Exemptions Are Commonly Relied Upon By Investment Advisers to Hedge Funds and Other Private Funds
Elimination of Exemptions
On January 26, 2011, the U.S. Commodity Futures Trading Commission (“CFTC”) proposed certain amendments to current CFTC rules, including the elimination of two widely used exemptions from commodity pool operator (“CPO”) registration. If adopted, the proposed amendments would have a significant impact on advisers to funds currently operated as “exempt commodity pools,” including many hedge funds.
The CFTC proposal seeks to eliminate Rule 4.13(a)(3) which currently exempts CPOs from registration if (i) the pool is engaged in a de minimus amount of commodity trading (no more than 5% of the liquidation value of the pool’s portfolio is used to establish commodity interest trading positions or the aggregate net notional value of such positions does not exceed 100% of the liquidation value of the pool’s portfolio), and (ii) the pool’s investors meet certain minimum qualification requirements. The proposed amendments also seek to eliminate Rule 4.13(a)(4), which exempts from registration CPOs where the only investors are (i) natural persons that are “qualified eligible persons” as defined under CFTC rules (these are generally natural persons that meet the qualified purchaser standard) and (ii) entities that are “qualified eligible persons” or accredited investors.
Under the proposed rule amendments Rule 4.14(a)(8)(i)(D) would also be eliminated. That rule currently exempts advisers from registration as commodity trading advisers (“CTA”) if they provide commodity trading advice solely to CPOs that are exempt from registration under Rule 4.13(a)(3) or Rule 4.13(a)(4).
If, as currently proposed, Rule 4.13(a)(3), Rule 4.13(a)(4) and Rule 4.14 (a)(8)(i)(D) are repealed, CPOs and CTAs who were previously exempt from registration in reliance on these exemptions will be required to register with the CFTC, become members of the National Futures Association and comply with certain disclosure and reporting requirements.

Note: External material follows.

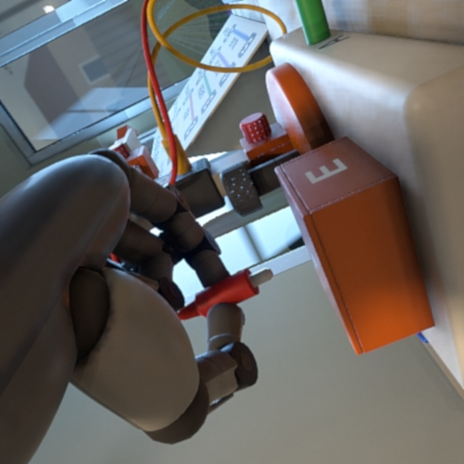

The CFTC has also proposed new reporting requirements for registered CPOs and registered CTAs. CPOs and CTAs would be required to file quarterly reports on Form CPO-PQR and Form CTA-PR, respectively. These proposed reporting forms are similar to the Form PF proposed by the Securities and Exchange Commission (the “SEC”) to be used by private fund advisers that are subject to SEC oversight.
The reporting forms proposed by the CFTC and SEC are designed to be complementary and not duplicative. For managers registered with both the SEC and CFTC, filing Form PF would be deemed a filing with both the SEC and the CFTC. All private fund advisers required to file Form PF that are also registered CPOs would also be required to file quarterly only Schedule A of proposed Form CPO-PQR and those that are registered CTAs would also be required to file quarterly only Schedule A of Form CTA-PR.

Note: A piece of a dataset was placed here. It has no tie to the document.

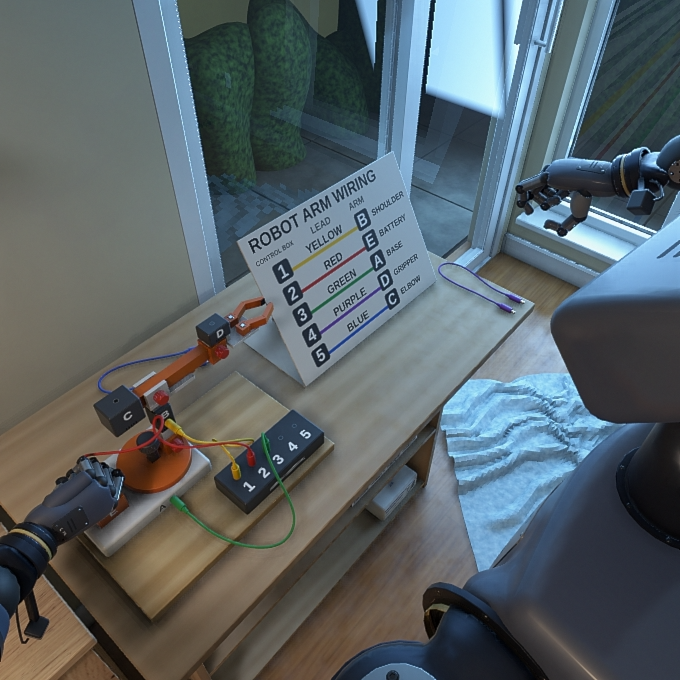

The information required by Forms CPO-PQR and CTA-PR would be confidential (non-public) to the extent permitted under applicable law.

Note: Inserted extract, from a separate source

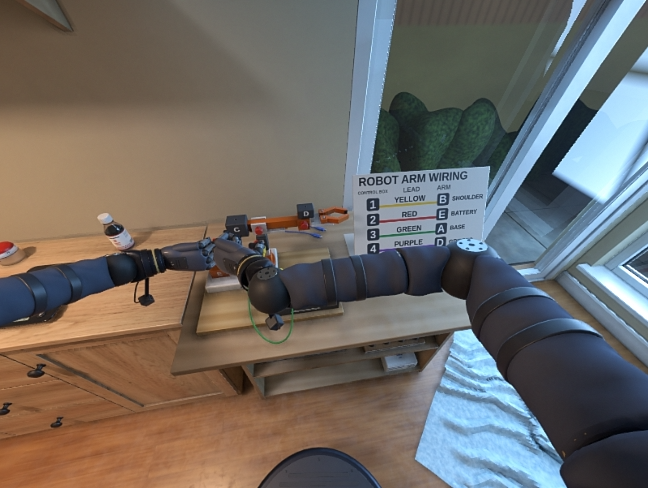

The CFTC is also proposing to: (i) amend Rule 4.7 (a “regulation light” rule for registered CTAs and CPOs whose only clients are “qualified eligible persons” as defined in Rule 4.7) to (a) require CPOs to include certified financial statements in annual reports to investors and (b) conform the CFTC definition of accredited investor to the changes adopted by the SEC; (ii) require all individuals and entities claiming exemption under Rules 4.5, 4.13 and 4.14 to reaffirm their claim of exemption on an annual basis; and (iii) amend the requirements for risk disclosure statements (for the particular cases in which such statements are in fact required to be provided) to include a description of certain risks specific to swap transactions.
The CFTC is currently seeking public comment on all of these proposed rule amendments.